Black Dried Bean Curd
Ingredients
Soybean, edible gypsum, condiment (secret recipe), caramel
Directions
- Step1 Soak
- Step2 Grind
- Step3 Mix
- Step4 Shape
- Step5 Flavor
Soak soybeans in the water one day before making the product.
Put soybeans into a grinder, and then separate them into soy milk and tofu dregs.
(soybeans: water=1:1)
||-mix and stir
Pour soy milk into a bucket. Add the edible gypsum to the soy milk to make tofu pudding.

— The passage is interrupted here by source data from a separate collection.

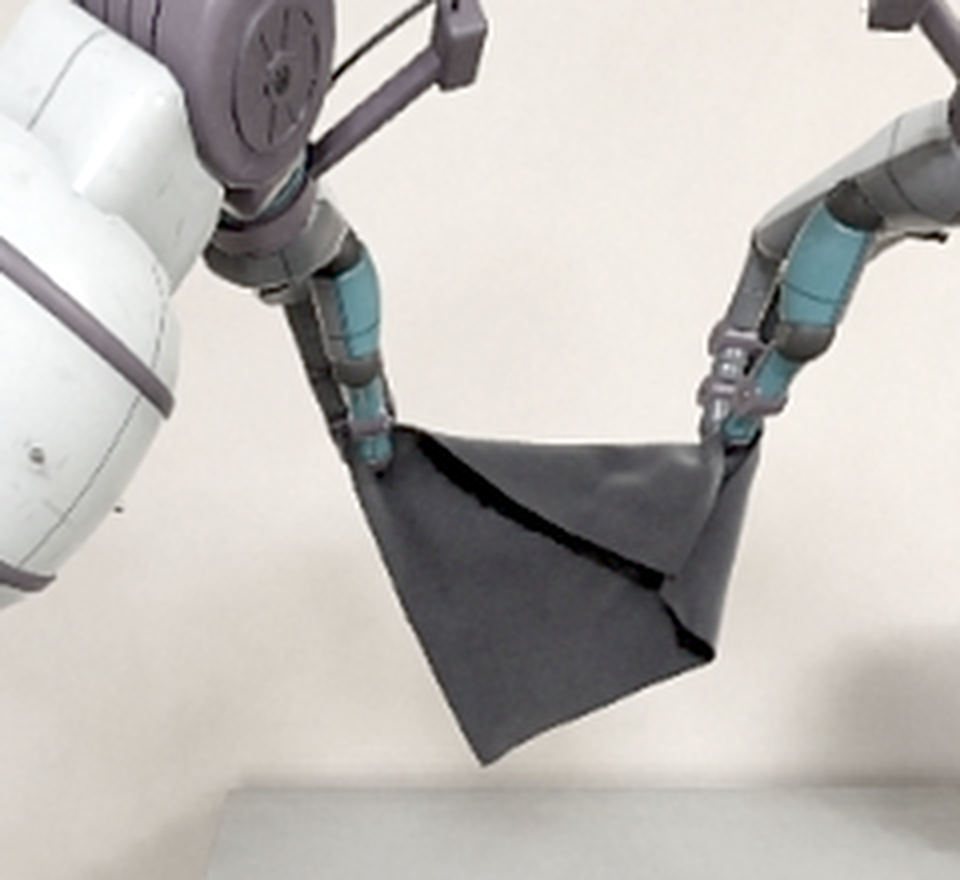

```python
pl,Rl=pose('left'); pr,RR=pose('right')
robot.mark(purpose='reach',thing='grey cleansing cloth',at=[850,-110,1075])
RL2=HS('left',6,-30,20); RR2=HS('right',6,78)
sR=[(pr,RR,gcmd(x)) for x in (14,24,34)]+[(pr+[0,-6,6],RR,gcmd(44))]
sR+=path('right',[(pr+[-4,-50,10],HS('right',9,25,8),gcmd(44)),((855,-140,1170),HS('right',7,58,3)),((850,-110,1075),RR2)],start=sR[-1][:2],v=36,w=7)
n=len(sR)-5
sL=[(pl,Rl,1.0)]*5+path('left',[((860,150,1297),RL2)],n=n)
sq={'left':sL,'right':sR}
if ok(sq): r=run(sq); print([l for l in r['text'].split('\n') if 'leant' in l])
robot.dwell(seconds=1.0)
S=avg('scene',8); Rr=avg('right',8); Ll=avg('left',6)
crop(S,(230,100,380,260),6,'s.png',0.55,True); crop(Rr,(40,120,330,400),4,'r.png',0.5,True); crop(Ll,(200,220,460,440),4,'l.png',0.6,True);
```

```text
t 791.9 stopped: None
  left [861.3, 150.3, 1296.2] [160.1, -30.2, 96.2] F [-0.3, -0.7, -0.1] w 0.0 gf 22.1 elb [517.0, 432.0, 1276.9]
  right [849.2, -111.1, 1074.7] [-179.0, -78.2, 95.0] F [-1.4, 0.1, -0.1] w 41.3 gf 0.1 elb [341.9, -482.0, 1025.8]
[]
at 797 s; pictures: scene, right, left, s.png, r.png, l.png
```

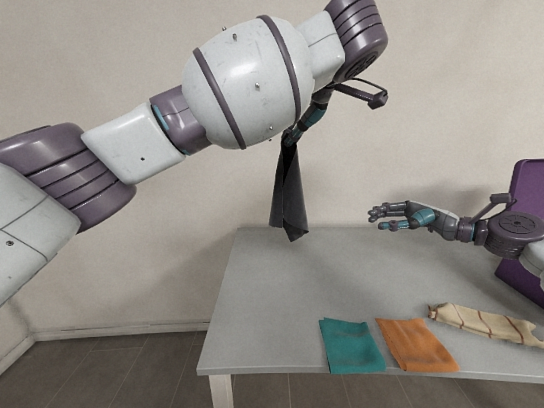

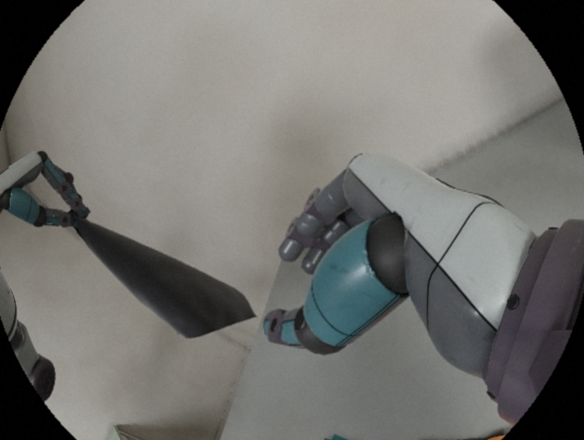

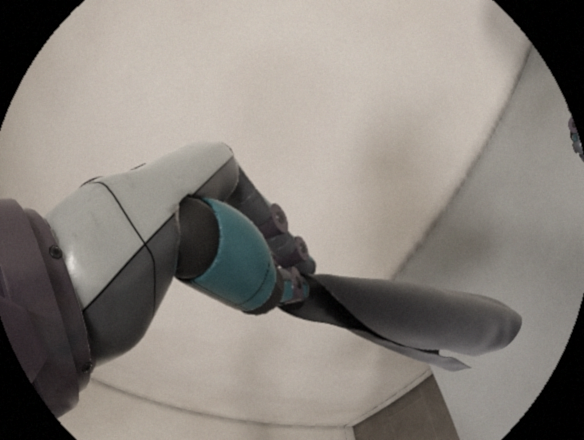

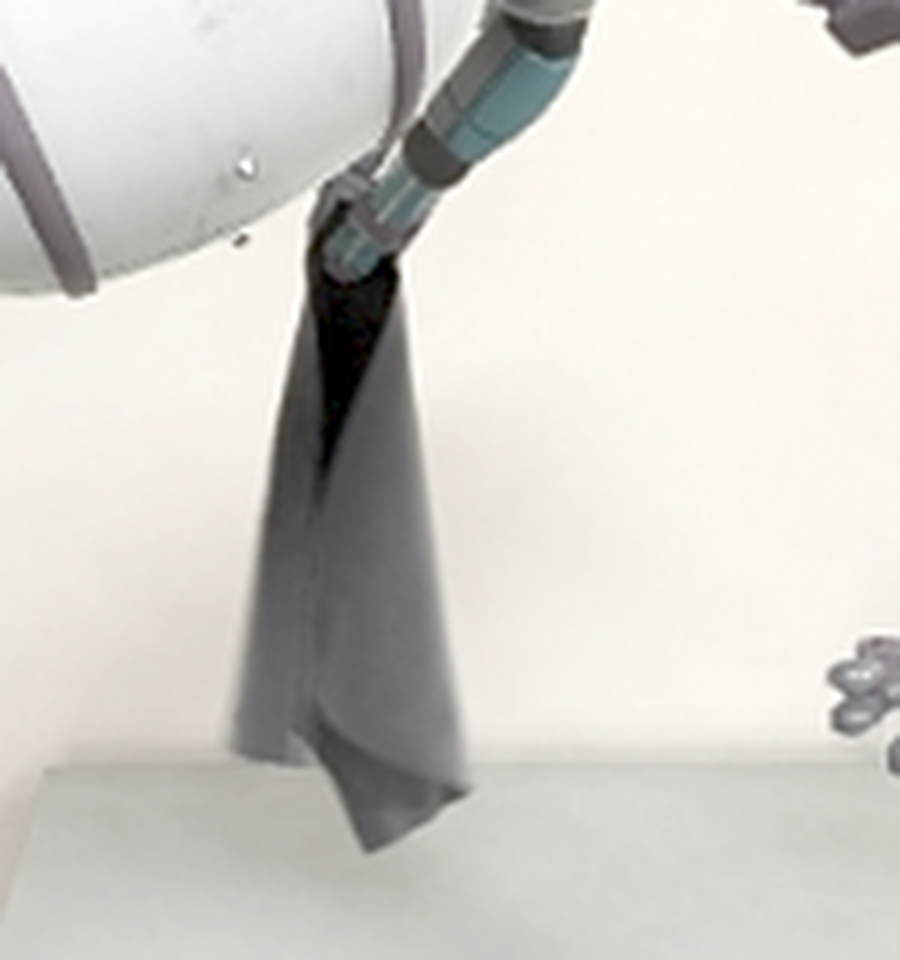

Place a piece of cotton cloth on a wooden model, and then pour the tofu pudding into the wooden model. Press the tofu pudding until it takes shape. Be mindful about your pressing force! Pour more tofu pudding into the model, and press it again to drain the water. Now, you have bean curd. Put the bean curd into a drying machine to make dried bean curd.
||-black dried bean curd
||-Caramel Marinade Tanks
Put the dried bean curd in salty water, and boil it in a pot for 15 minutes. Finally, put them into the caramel marinade tanks.
Key points
- Soaking time
- Water
- Amount of edible gypsum
- Shape
Because temperature changes in different seasons, the soaking time varies. You need a temperature-monitoring machine to control the temperature. In summer, you should soak the soybeans for 4 hours, whereas in winter, you should soak them for 7 hours.
To make delicious bean curd, water quality is very important. Groundwater and spring water are great choices.
The amount of gypsum to be added is worthy of attention. Bean curd will be too hard to consume if you put too much gypsum. On the contrary, with too little, it will be too soft.
Press the bean curd to make the texture tighter, thus tastier.